John thrust out a hand and grasped what he supposed to be Willis's hair.

"Where is your old head, anyway!" he exclaimed. "Is that it? Your mouth isn't with it, is it?" Willis did not reply; he was falling asleep again.

"Say, Willis, has your mouth got strayed away from your head?" said John.

"Is that your head?" he exclaimed a moment after, speaking to me.

"Keep still, can't you?" I growled. "You've been in the middle all night! I want to go to sleep now."

"Well, by gummy, it isn't his head either!" cried John. "Whose head is that over there?"

"You lie down, John," said Willis.

"But there's somebody else here!" cried John, with a queer note in his voice; and with that, he scrambled back over us both. The space was all too narrow for such a maneuvre, and his knees felt hard.

"Now look here," said Willis. "You quit that!"

But John was climbing through the hole to the barn floor above.

"You must get out of there!" he cried. "There is something down there."

By this time Willis was fully waked up.
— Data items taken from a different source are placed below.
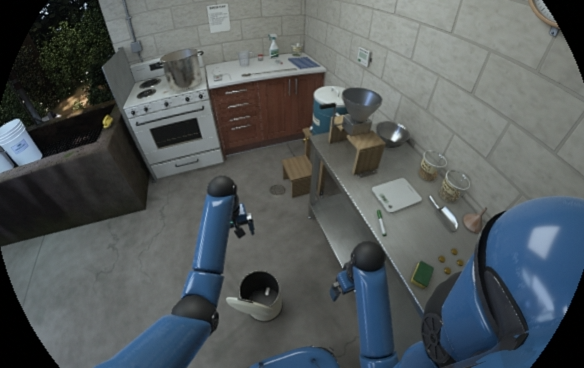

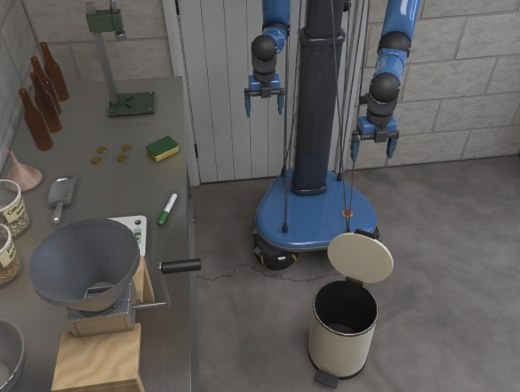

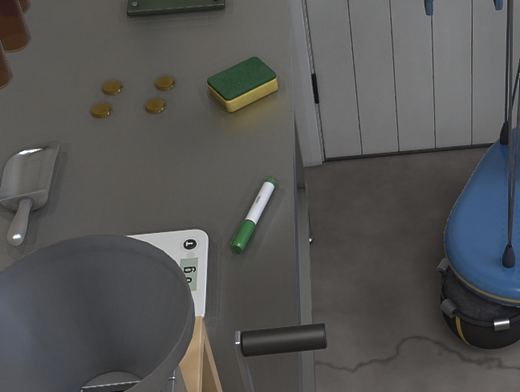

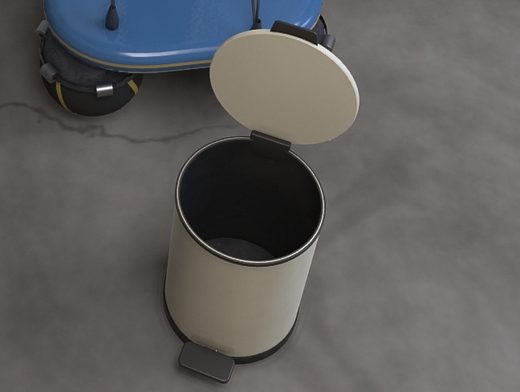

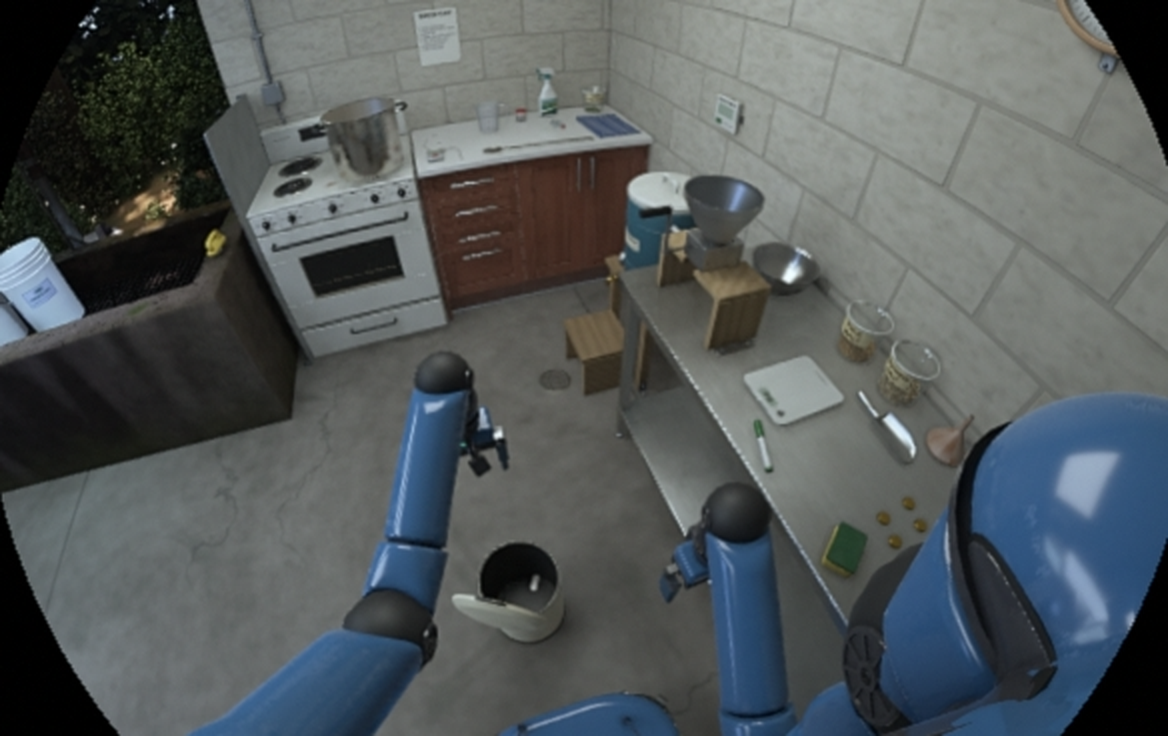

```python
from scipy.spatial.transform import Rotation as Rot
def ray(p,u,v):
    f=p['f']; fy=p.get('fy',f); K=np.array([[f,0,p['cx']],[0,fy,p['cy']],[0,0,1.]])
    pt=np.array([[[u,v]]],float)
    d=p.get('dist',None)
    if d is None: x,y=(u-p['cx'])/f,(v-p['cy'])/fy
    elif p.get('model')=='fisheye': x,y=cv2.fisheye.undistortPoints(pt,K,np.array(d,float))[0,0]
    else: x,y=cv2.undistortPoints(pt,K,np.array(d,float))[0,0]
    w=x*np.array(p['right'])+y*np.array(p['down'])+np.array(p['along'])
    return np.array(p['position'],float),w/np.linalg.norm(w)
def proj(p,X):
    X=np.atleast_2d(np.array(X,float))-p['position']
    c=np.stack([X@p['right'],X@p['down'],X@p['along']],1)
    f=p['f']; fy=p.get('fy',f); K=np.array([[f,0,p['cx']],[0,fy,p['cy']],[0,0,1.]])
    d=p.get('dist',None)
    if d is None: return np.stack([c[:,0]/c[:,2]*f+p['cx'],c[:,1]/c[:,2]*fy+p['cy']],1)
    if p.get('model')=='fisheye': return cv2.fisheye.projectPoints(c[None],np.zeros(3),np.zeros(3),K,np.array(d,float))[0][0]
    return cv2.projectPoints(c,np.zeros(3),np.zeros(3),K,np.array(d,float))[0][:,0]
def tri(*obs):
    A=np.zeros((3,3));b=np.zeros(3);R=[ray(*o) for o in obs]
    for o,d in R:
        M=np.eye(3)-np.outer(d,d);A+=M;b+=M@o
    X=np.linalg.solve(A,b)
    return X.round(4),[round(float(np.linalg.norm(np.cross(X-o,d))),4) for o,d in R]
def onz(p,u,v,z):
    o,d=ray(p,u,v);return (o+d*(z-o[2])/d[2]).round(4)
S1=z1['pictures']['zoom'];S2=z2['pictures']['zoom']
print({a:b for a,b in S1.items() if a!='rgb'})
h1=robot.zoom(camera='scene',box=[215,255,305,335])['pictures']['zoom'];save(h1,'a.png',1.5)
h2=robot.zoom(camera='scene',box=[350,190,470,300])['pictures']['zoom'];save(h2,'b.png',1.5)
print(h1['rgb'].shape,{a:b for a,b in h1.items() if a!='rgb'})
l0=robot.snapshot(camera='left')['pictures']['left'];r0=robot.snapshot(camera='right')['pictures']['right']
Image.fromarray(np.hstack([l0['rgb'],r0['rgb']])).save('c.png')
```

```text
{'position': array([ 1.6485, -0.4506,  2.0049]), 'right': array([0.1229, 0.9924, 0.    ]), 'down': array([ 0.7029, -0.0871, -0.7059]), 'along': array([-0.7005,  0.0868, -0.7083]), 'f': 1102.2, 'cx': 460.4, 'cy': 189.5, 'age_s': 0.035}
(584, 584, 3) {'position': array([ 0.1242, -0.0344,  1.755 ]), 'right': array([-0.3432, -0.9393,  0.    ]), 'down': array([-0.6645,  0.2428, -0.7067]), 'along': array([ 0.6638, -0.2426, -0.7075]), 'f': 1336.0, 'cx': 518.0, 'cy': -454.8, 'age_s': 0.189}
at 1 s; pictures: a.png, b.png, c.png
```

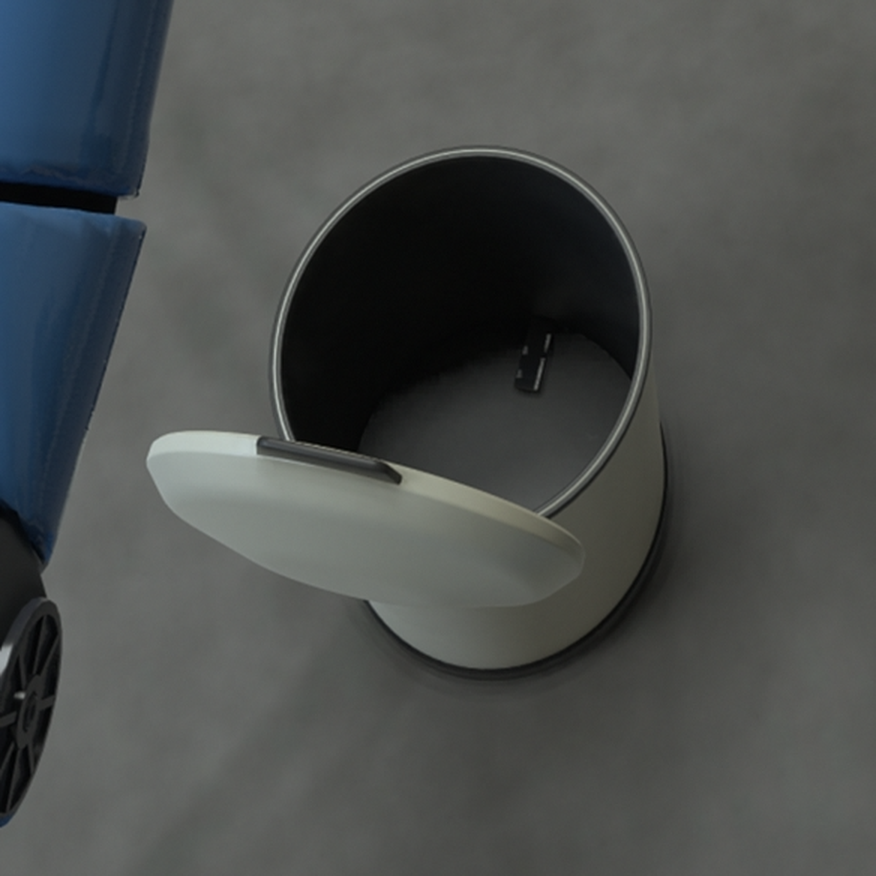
He reached over with his hand, on the side where John had been, and then he, too, gave a spring and climbed out on the floor! That alarmed me in turn, and I followed them, bumping my head in my haste. "What is it?" I exclaimed.

"I don't know," said Willis, his voice shaking from excitement.

"He's got an awful thick head of hair," said John; "but he felt warm! Seemed to be all hair!"

"I'll bet it's a bear!" cried Willis. "Denned up, under the floor!"

With that John and I made for the door; but Willis said he did not believe it would come out, if it was asleep for the winter.

For some time we stood near the door, prepared for flight. It was growing light, and with the daylight our courage revived. First Willis, then John and I, went back to the hole in the floor and peeped down; but it was too dark to distinguish any object.

Growing bolder, Willis ventured slowly to lift another floor plank over where our hairy bed-fellow lay; and even now I seem to see John's dilated eyes, as we looked down on a great round mat of shaggy black hair!

We had now no doubt that it was, indeed, a bear. Willis lowered the plank gently into its place; and going outside, we discovered that there was a hole at the far end of the barn where the old stone work under the sill had fallen out.